Read Impossible Page 22


  If they failed—if she failed—it would burden him to know that truth.

  A pause. Then Zach nodded. "All right. I'll load up the goats' horns, the wheelbarrow, and the sand and corn dust in the car, and then we'll be off."

  Lucy was practically vibrating with relief. "I adore you. Okay, I already checked the tide tables and right here"—she pointed to a specific place on the map of the Bay of Fundy—"it'll be low tide at just after ten tomorrow morning. We'd have to wait a whole day for the next low tide at daylight."

  "That's true," said Zach. "Let me just call your parents. I assume you want them to come?"
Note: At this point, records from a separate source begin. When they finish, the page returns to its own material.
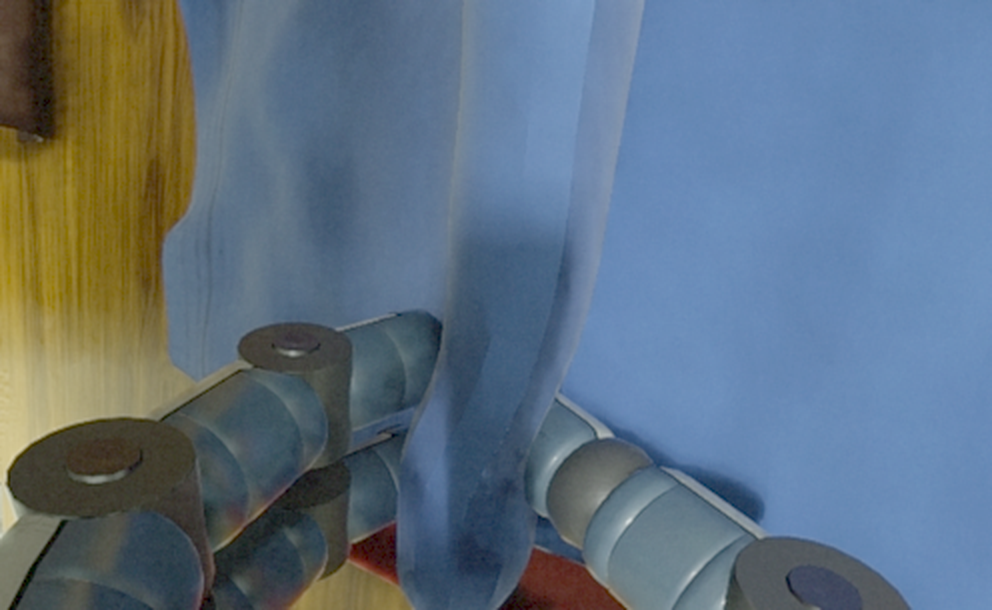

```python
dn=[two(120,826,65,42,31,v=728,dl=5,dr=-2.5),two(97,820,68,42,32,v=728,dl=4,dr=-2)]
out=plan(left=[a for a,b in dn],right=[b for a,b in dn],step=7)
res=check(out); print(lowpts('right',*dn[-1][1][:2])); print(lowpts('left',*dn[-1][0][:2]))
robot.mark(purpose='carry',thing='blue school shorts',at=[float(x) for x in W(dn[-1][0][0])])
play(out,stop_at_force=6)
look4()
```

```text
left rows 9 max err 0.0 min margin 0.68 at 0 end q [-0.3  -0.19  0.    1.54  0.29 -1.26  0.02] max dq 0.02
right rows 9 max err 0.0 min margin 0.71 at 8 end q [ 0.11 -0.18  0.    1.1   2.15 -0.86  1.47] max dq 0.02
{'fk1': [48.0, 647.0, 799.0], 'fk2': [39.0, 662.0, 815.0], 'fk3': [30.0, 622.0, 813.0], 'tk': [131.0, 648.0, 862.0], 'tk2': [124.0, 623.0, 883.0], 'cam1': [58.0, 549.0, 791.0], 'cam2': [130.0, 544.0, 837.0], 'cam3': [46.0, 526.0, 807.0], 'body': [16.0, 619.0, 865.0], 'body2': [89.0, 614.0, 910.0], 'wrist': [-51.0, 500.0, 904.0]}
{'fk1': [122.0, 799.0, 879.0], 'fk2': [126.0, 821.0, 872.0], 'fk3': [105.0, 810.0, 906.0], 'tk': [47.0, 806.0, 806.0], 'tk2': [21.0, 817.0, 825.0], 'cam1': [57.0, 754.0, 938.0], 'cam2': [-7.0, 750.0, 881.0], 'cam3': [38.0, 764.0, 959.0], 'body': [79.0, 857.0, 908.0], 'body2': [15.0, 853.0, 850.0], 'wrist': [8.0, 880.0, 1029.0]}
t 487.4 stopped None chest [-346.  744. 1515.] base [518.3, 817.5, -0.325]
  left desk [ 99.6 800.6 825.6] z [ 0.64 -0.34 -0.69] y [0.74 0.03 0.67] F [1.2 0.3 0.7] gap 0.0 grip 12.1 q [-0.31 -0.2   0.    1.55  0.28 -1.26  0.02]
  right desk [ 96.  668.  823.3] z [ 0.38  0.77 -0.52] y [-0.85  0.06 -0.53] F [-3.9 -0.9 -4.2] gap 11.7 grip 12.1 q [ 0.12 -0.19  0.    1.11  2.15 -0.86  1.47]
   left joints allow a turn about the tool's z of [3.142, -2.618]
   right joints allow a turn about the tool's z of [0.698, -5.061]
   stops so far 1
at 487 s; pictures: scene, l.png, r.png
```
  "Oh, yeah." Lucy put a hand to her stomach. "Especially Soledad."

  Zach froze. "But you told me the doctor said—"

  "Calm down. I still have three weeks. We'll be there and back before I go into labor, I'm sure. I just thought Soledad should be nearby anyway, just in case."

  "Sounds good to me," said Zach. But when he got off the phone, he was frowning. "She says Leo has a gig tonight that he's already left for and she's not sure exactly where it is. He always turns his phone off when he plays, and he won't be home until one or two in the morning. And a night's sleep would do us all good, she says, and can we leave first thing tomorrow? I told her that was fine. I know you'd like to go now, but it's a good idea to wait, Lucy. It won't be long."

  There was a lengthy pause. Lucy looked as if she wanted to speak; indeed, she moved her lips as if she were forming words. But she didn't. Then, slowly, carefully, she said, "I want to make tomorrow morning's tide. It feels important to me—actually, it feels urgent." She took a deep breath, and turned away. She massaged her throat as if it were stiff.

  Zach hesitated. It made all the sense in the world to get some sleep tonight and go in the morning with Soledad and Leo.

  He said, "Okay. You and I will go right now. I'll tell your parents to follow us up tomorrow morning, as soon as they can. They'll only be a few hours behind us. It's no biggie. They'll meet us there."

  Lucy's face illuminated. "Can we really?"

  "Yeah," said Zach. "Let's go."

  CHAPTER 51

  They reached New Brunswick just after sunrise and had breakfast at a truck stop on the Trans-Canada Highway. Lucy forced herself to eat a big omelet with two slices of toast. She sipped orange juice while poring over the map. "We take an exit toward Memramcook. Then through Dorchester and on to Shepody Bay." Shepody Bay was an inlet of the Bay of Fundy with long stretches of pristine shoreline. "The tide won't be fully out until ten, but it doesn't matter if we get there early." She peered out the window at the gray sky. "I just hope the sun comes out." She was finding it difficult, but possible, to contain her anxiety and urgency.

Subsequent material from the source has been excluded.